For this reason I would like to propose to call “primary knowledge” as “what we observe” and “secondary knowledge” as “what we do with that what we have observed”. Let us consider an example. The following list refers to “primary knowledge”:

• I have observed a stone falling down towards the Earth.
• I have observed an another stone falling down towards the Earth.
• I have observed yet another stone falling down towards the Earth.
• I have observed again another stone falling down towards the Earth.

However “secondary knowledge” is given by:

• All stones are falling down towards the Earth.

We can refer to “secondary knowledge” as to the “conclusions” we draw from the “primary knowledge”. But can we rely on the ‘conclusion’ drawn by our brain?

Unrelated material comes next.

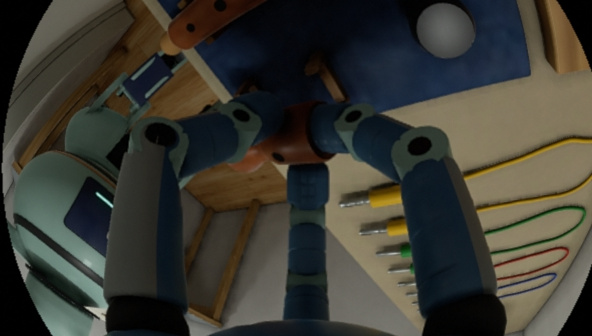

## Facts and opinions – true and false – possible and impossible.

What is a fact? A fact is related to “primary knowledge”. When I see “that door is red” – then “that door is red” is a fact. However, it is a fact for me. Meaning that the fact is subjective as it applies to an individual. There can be however no doubt that the fact is true. The words fact and true are synonyms. It is ridiculous to say: “the fact is that door is green while I have seen that door is red. But as the words fact and true are synonyms, the word true applies exclusively to “primary knowledge”.

Facts are true.

What is an opinion? An opinion is related to “secondary knowledge”. When I see “that door is red”; “another door is red”; “yet another door is red” – then “all doors are red” is an opinion. However, it is an opinion for me. Meaning that the opinion is subjective as it applies to an individual. But if the word true applies exclusively to “primary knowledge” – then what can we say about an opinion? We can at best say that an opinion is possible or impossible. Logic is therefore restricted to possible or impossible.

Opinion is about possible and impossible.

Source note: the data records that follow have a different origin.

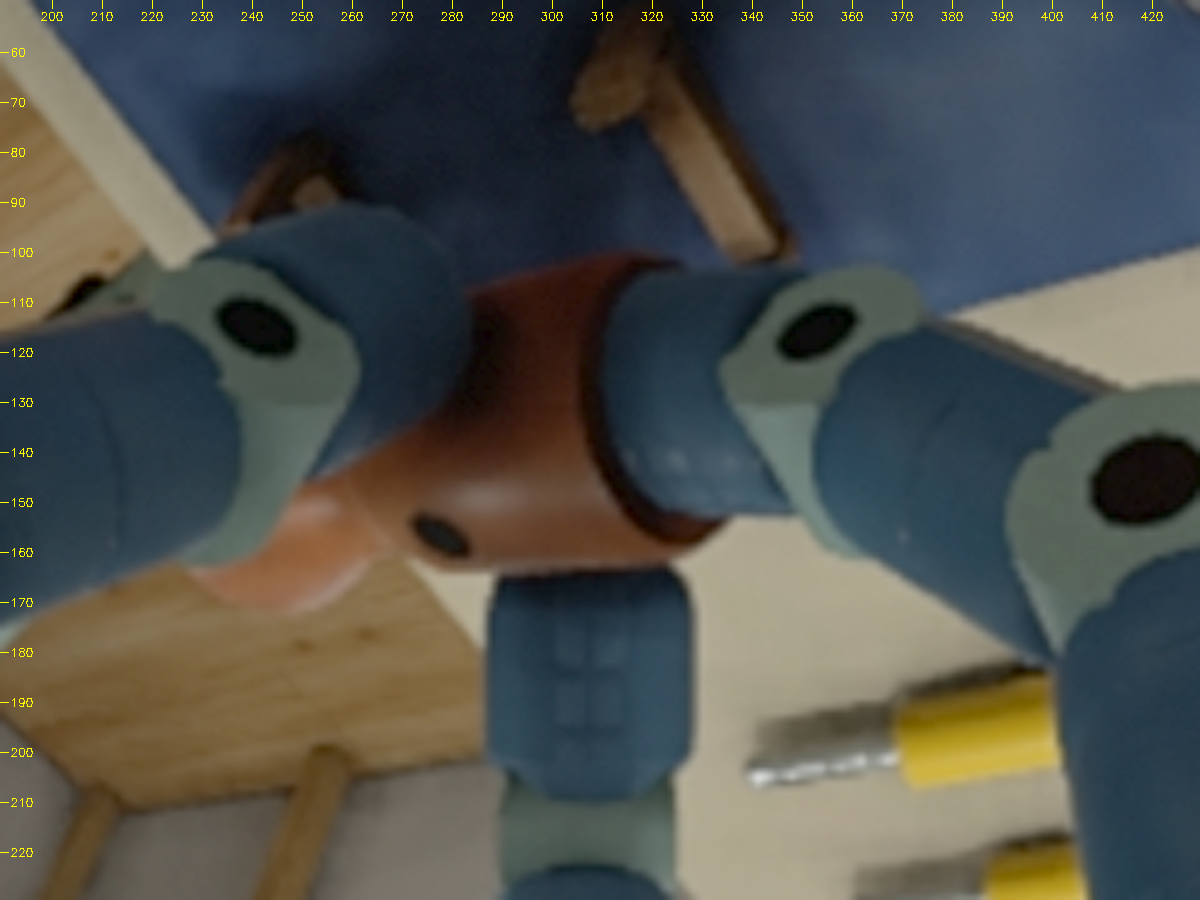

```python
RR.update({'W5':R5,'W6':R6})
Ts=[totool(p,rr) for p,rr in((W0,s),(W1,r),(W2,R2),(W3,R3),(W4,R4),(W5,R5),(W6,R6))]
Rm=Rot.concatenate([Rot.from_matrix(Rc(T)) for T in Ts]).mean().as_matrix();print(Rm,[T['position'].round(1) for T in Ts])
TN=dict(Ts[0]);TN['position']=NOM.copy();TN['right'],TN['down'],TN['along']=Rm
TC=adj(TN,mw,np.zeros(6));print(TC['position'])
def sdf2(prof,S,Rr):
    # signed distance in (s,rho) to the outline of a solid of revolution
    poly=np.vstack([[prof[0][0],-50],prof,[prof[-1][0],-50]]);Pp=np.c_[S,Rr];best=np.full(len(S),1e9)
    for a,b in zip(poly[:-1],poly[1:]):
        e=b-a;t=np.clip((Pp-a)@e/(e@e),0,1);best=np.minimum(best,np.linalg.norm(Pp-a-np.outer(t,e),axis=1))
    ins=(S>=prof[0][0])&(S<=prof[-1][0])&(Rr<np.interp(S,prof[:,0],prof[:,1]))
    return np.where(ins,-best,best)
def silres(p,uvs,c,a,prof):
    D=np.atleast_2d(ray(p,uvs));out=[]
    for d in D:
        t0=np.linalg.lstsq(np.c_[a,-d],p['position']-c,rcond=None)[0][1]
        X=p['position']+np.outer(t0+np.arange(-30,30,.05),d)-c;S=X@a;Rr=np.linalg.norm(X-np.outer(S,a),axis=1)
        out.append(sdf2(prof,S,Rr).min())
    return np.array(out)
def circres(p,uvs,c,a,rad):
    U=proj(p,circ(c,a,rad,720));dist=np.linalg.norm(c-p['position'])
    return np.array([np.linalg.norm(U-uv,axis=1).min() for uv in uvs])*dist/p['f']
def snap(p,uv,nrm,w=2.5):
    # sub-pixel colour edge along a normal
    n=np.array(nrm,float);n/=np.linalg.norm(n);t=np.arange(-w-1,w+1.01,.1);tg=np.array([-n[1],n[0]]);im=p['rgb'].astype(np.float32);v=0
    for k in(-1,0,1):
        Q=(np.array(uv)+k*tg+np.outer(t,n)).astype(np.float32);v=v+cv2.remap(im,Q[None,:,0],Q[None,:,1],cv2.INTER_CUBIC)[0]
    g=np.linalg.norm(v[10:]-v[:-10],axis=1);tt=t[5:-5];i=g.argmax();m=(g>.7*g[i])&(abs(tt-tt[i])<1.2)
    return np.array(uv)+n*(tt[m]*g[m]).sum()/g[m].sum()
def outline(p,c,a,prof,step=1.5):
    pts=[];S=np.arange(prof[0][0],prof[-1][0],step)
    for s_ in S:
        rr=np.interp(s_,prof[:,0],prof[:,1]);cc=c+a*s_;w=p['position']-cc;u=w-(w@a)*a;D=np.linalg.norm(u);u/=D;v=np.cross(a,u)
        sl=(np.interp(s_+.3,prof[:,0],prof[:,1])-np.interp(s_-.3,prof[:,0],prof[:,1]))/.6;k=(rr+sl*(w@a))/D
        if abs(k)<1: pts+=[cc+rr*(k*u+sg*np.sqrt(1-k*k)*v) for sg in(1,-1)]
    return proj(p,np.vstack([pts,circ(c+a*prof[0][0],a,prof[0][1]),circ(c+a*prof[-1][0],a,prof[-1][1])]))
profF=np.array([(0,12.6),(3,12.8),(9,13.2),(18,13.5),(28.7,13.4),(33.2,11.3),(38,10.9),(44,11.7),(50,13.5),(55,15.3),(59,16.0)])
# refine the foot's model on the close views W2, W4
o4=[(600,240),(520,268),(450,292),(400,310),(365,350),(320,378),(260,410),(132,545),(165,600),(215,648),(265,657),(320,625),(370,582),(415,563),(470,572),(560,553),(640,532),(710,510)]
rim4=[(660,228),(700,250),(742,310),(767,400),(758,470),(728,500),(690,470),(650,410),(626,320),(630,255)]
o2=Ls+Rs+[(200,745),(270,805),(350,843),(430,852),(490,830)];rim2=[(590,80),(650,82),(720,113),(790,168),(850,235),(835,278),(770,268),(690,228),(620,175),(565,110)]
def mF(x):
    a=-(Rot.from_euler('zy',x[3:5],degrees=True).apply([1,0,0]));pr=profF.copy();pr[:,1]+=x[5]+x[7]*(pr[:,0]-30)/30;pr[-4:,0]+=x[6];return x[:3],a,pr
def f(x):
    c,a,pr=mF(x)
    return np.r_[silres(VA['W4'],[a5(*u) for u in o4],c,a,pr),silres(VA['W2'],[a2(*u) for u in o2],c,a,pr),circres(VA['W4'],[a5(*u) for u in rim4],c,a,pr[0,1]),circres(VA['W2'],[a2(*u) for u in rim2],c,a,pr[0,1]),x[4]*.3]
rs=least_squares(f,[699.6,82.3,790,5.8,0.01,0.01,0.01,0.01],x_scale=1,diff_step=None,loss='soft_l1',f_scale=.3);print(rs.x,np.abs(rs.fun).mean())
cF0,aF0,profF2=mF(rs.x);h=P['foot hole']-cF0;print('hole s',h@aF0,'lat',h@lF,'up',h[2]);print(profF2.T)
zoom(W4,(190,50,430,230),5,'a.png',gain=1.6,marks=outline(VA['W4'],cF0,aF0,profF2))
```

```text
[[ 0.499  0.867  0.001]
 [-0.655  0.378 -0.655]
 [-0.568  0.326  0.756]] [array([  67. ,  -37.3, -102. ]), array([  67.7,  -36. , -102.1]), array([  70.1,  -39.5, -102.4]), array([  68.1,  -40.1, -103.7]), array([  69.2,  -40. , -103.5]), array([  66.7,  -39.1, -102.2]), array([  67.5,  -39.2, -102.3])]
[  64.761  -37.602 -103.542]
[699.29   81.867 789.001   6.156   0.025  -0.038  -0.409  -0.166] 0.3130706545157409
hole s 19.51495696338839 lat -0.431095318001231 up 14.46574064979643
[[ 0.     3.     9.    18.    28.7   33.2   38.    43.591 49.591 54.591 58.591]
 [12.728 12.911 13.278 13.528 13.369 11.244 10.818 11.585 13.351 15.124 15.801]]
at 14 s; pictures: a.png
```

But what about the word false? Is false not related to logic? But what is logic? Logic is the process of drawing conclusions and is part of “secondary knowledge” as it involves drawing conclusions from both “primary knowledge” and “secondary knowledge”. But if logic is the process of drawing conclusions that is part of “secondary knowledge” – then only the words possible or impossible apply to logic. There simply is no false!

Logic should be about possible and impossible.

Much confusion in our daily life (including discussion) is due to confusion of facts with opinions. Just remember facts are true while opinions are possible or impossible and there is no such thing as false!

 Classical Fact Opinion True False True False Epistemological Primary knowledge Secondary knowledge True Possible Impossible

Using the previous examples, the following list are facts:

• I have observed a stone falling down towards the Earth.
• I have observed an another stone falling down towards the Earth.
• I have observed yet another stone falling down towards the Earth.
• I have observed again another stone falling down towards the Earth.

All these facts are true. However opinion is given by:

• All stones are falling down towards the Earth.

And such an opinion can be possible. In general (we may assume that) an opinion is possible unless a fact shows otherwise.

Facts and opinion are personal in the first place. However, opinion can be regarded as public as well, in the case that several persons agree about opinion. Such opinions are shared possible by a large group of persons.

Facts are personal – opinions can be public.

That we should be carefull with drawing conclusions is clear. An example:

Person A performs an experiment by dropping stones from a tower. Person A describes this experiment in a document. For person A the fact is “I have observed stones falling down towards the Earth”. Person B reads that document. However, for person B “(I have observed) stones falling down towards the Earth” is NOT a fact. For person B the fact is “I have read a document about dropping stones from a tower”. For person B the “observed stones falling down towards the Earth” is an opinion and person B can say possible or impossible. In case several persons have read the document and all agree with it, the opinion “stones fall down towards the Earth” can become a public opinion. But such a public opinion “stones fall down towards the Earth” is at best possible and is never true!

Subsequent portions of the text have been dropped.